Milão foi confirmada como a cidade mais cara da Itália em 2026, segundo levantamento da Codacons baseado em dados oficiais de 33 bens e serviços. A capital da Lombardia registrou uma cesta de 693 euros, custo 42% superior ao de Nápoles, a mais barata, onde o mesmo conjunto sai por 402 euros. O estudo reforça a disparidade socioeconômica no país, mostrando que municípios do Norte, como Bolzano e Bolonha, têm gastos muito maiores em alimentação e serviços do que localidades do Sul, como Palermo e Catanzaro.

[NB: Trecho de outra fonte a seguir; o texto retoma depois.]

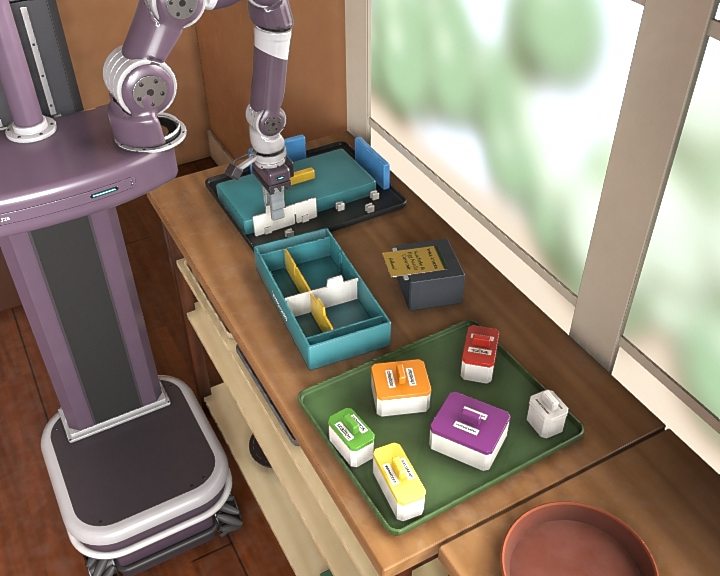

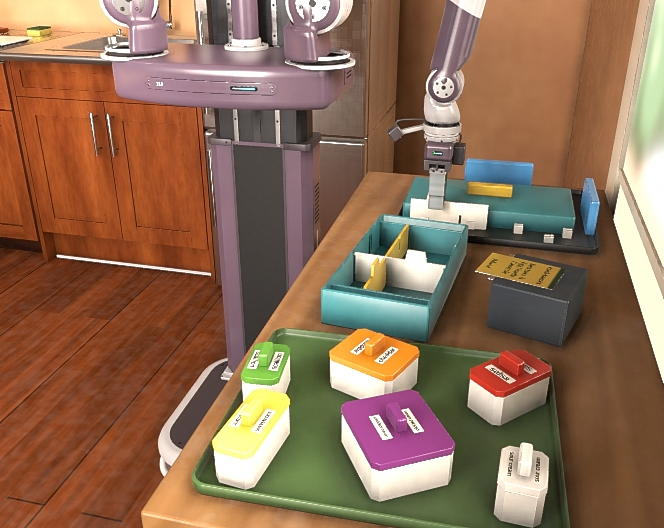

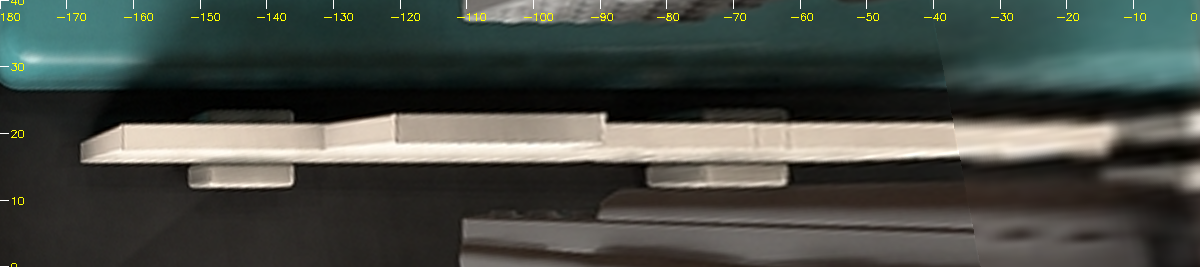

Milão voltou a se confirmar como a cidade mais cara da Itália em 2026, com um custo de vida 42% superior ao de Nápoles, a mais barata entre as principais metrópoles do país.

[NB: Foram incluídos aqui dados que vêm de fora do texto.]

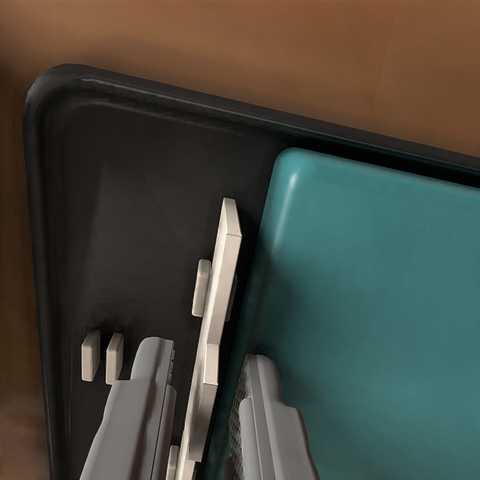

É o que aponta o levantamento anual feito pela associação de defesa do consumidor Codacons, com base em dados do Observatório de Preços do Ministério das Empresas e do Made in Italy, atualizados em junho.

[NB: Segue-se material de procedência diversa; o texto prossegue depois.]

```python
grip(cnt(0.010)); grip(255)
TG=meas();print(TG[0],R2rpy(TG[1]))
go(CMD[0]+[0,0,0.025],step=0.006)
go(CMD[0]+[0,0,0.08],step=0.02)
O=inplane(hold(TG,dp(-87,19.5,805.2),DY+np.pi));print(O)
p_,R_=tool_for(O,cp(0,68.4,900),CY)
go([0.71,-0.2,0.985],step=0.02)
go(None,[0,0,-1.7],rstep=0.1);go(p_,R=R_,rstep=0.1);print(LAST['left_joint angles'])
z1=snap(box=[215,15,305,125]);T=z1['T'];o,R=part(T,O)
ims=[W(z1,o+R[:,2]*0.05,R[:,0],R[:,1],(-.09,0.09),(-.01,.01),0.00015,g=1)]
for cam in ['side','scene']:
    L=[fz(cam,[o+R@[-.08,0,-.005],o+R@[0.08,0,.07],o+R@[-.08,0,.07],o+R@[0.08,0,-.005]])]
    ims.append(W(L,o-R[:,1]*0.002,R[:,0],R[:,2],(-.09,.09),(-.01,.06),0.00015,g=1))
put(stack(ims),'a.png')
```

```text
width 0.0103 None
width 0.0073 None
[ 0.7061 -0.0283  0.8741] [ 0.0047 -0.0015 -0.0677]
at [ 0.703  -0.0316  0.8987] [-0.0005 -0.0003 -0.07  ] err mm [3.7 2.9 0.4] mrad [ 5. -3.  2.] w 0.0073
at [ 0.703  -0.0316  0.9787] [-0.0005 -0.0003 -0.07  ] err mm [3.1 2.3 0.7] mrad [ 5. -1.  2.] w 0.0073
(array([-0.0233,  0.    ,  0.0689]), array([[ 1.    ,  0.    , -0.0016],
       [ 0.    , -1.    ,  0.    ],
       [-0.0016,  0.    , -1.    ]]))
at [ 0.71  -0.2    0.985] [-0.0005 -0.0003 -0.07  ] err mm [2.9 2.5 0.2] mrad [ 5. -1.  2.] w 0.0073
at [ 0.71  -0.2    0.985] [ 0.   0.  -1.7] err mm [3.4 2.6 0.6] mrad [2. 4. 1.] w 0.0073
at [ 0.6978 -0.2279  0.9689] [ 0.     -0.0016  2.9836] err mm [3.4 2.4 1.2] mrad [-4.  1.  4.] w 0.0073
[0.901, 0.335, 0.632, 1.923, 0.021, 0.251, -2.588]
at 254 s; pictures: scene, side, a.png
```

A pesquisa analisou uma cesta composta por 33 itens, incluindo 20 produtos alimentícios e 13 serviços, como bares, cabeleireiros, pizzarias, veterinários, dentistas e cinemas.
O resultado, como de hábito, desenha uma Itália dividida entre Sul e Norte. Em Milão, essa cesta custa quase 693 euros (R$ 4,1 mil). Em seguida aparecem Bolzano, com 652 euros (R$ 3,9 mil), e Aosta e Bolonha, com pouco mais de 640 (R$ 3,8 mil).
Todas ficam na parte setentrional do país.
Em Nápoles, os mesmos bens e serviços saem por cerca de 402 euros (R$ 2,4 mil); em Palermo, por 464 (R$ 2,7 mil), e em Catanzaro, por 474 (R$ 2,8 mil) ? as três cidades ficam na Itália meridional.
Considerando apenas alimentos (frutas, verduras, carnes, peixes e outros gêneros), o gasto passa de 200 euros (R$ 1,2 mil) em seis cidades do norte: Milão, Bolzano, Trieste, Bolonha, Gênova e Florença. Em Bari e Palermo, a cifra cai para cerca de 170 (R$ 1 mil); em Pescara, para 154 (R$ 914); em Catanzaro, para 149 (R$ 885); e em Nápoles, para 140 (R$ 832).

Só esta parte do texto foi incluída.